ワクチン接種の進展や、経済再開がもたらす消費増によって、21年のスマホ市場は好調に推移するものとみられていた。しかし、ここに来て半導体不足問題が市場に暗い影を落としている。カウンターポイントは21年4~6月期の出荷台数が同年1~3月期と比べ10%減少すると予測。21年後半の世界出荷台数は7億7100万台で、前年同期比1.3%増にとどまるとみている。

供給リードタイム、異例の19週間で「危険水域」

  米サスケハナ・ファイナンシャル・グループのアナリストによると、健全とされる半導体の供給リードタイムは12~14週間。

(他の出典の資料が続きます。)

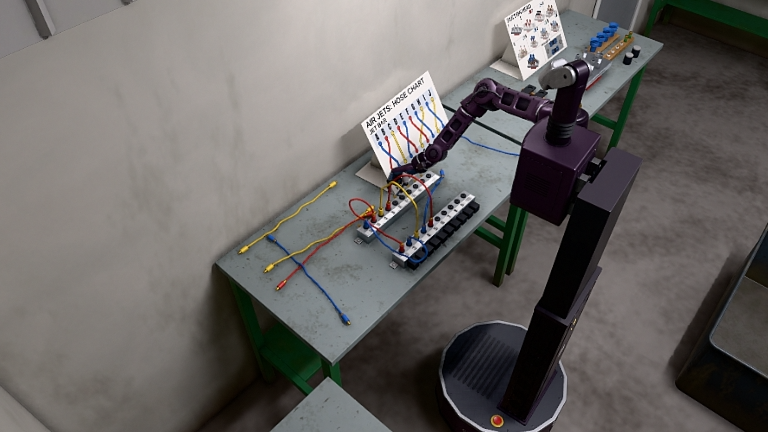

しかし21年6月のリードタイムは19週間で、サプライチェーンの危険水域とみなされる16週間よりも長かった。こうした遅延に加え、スマホの主要な製造拠点であるインドやベトナムで新型コロナの感染が引き続き拡大しており、メーカーはこれらの問題に対処しなければならない。

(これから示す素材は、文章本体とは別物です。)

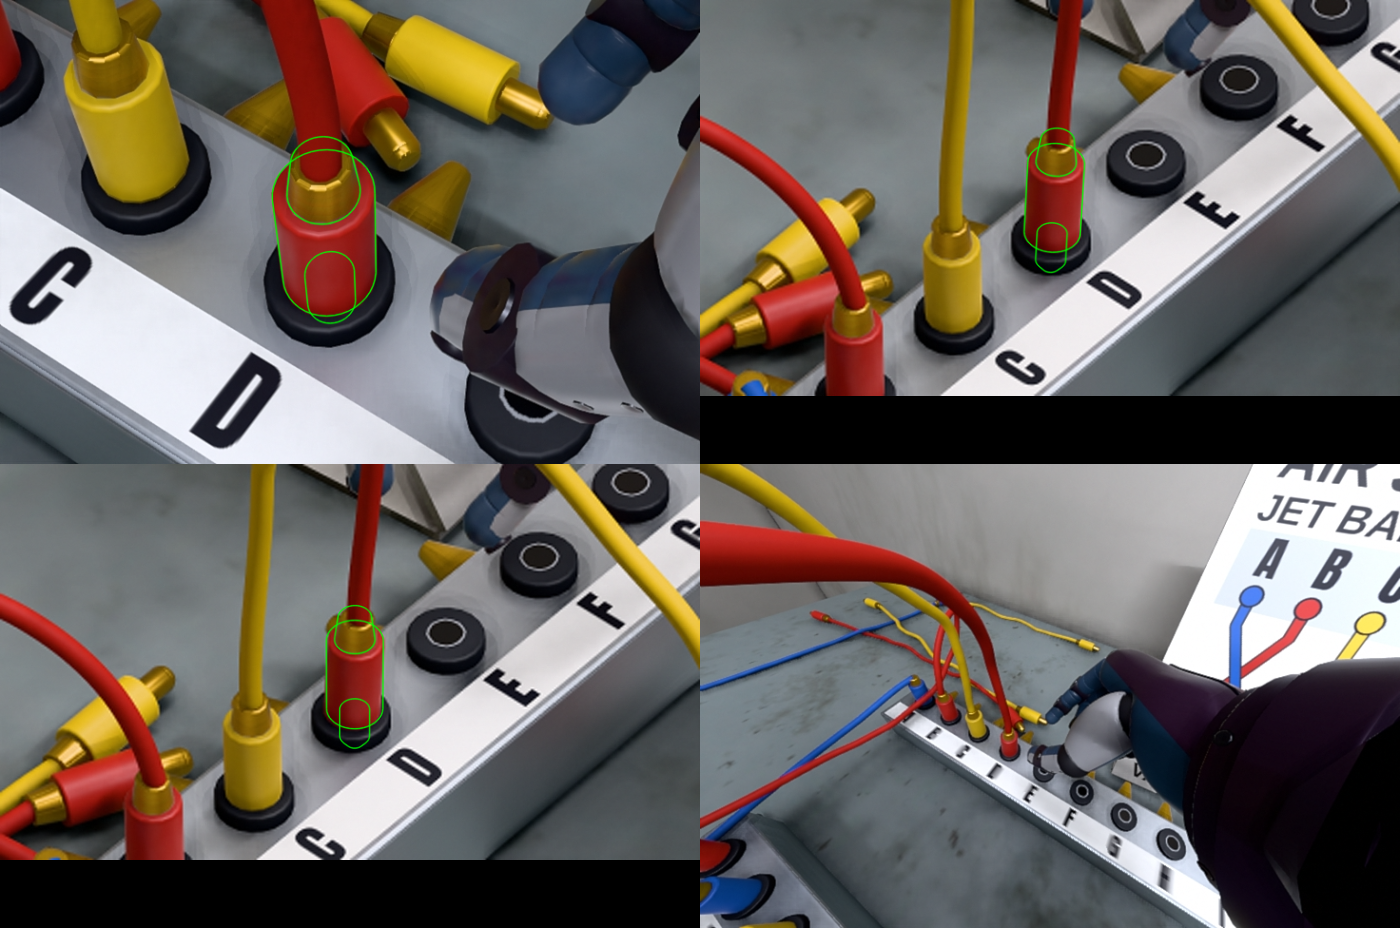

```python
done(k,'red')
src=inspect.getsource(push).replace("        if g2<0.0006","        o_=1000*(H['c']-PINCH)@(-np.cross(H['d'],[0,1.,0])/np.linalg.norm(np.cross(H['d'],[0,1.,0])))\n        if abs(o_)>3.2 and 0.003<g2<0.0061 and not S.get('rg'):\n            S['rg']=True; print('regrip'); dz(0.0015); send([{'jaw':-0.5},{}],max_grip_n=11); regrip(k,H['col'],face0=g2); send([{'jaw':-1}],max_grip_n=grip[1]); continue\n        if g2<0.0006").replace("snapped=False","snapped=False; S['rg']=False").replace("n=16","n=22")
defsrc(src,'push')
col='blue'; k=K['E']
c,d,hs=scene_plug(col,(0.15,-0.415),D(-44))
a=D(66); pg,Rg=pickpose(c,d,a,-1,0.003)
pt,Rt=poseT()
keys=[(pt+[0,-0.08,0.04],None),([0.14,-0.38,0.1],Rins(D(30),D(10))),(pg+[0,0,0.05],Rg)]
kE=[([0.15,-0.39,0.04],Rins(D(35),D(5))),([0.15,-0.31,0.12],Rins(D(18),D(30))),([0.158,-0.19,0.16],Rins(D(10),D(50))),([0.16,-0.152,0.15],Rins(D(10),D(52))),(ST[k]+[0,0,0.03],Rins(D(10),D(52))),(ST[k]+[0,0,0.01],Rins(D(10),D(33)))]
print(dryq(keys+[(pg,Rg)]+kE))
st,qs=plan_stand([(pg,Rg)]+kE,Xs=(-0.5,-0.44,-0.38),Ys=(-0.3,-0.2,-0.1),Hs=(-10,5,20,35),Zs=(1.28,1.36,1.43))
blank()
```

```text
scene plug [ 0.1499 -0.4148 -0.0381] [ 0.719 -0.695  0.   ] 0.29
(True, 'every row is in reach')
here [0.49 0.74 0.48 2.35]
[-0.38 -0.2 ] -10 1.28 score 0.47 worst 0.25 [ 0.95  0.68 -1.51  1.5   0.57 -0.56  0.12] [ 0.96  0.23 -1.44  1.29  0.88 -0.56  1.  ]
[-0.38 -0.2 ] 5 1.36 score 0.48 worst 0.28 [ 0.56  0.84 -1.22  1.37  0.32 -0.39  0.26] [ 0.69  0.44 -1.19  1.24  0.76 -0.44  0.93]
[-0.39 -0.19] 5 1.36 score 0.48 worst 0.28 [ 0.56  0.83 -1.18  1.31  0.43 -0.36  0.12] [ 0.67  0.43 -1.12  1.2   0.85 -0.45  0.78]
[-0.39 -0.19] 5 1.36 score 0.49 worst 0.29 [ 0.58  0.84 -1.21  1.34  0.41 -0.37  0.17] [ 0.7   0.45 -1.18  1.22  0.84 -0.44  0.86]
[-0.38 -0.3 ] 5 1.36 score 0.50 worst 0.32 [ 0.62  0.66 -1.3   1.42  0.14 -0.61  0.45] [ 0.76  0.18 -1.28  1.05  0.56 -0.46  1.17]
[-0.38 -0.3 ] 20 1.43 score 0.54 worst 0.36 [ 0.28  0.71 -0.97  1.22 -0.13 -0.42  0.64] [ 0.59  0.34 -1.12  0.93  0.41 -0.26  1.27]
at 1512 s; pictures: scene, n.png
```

 この状況はスマホ新製品の市場投入にも影響を及ぼしているという。カウンターポイントによると21年前半に世界のメーカーが発売した新モデルは約300機種。前年同期の370機種に比べ18%少ないという。

小米の4~6月出荷台数、アップル抜き2位に

 シンガポールに本部を置く調査会社カナリスの最新リポート(速報値)によると、21年4~6月期の世界スマホ出荷台数は前年同期比で12%増加した。好調に見えるが、これは1年前に、新型コロナの影響で大きな落ち込みとなった反動のようだ。

 21年4~6月期のメーカー別出荷台数の上位5社は、サムスン、シャオミ、アップル、中国OPPO(オッポ)、中国vivo(ビボ)の順。シャオミはアップルを抜いて初めて2位に浮上した。ただし、シャオミ端末の平均販売価格はサムスン製品に比べて40%、アップル製品に比べて75%安価。シャオミにとって今後の課題は高価格帯製品の販売を伸ばすことだと、カナリスは指摘している。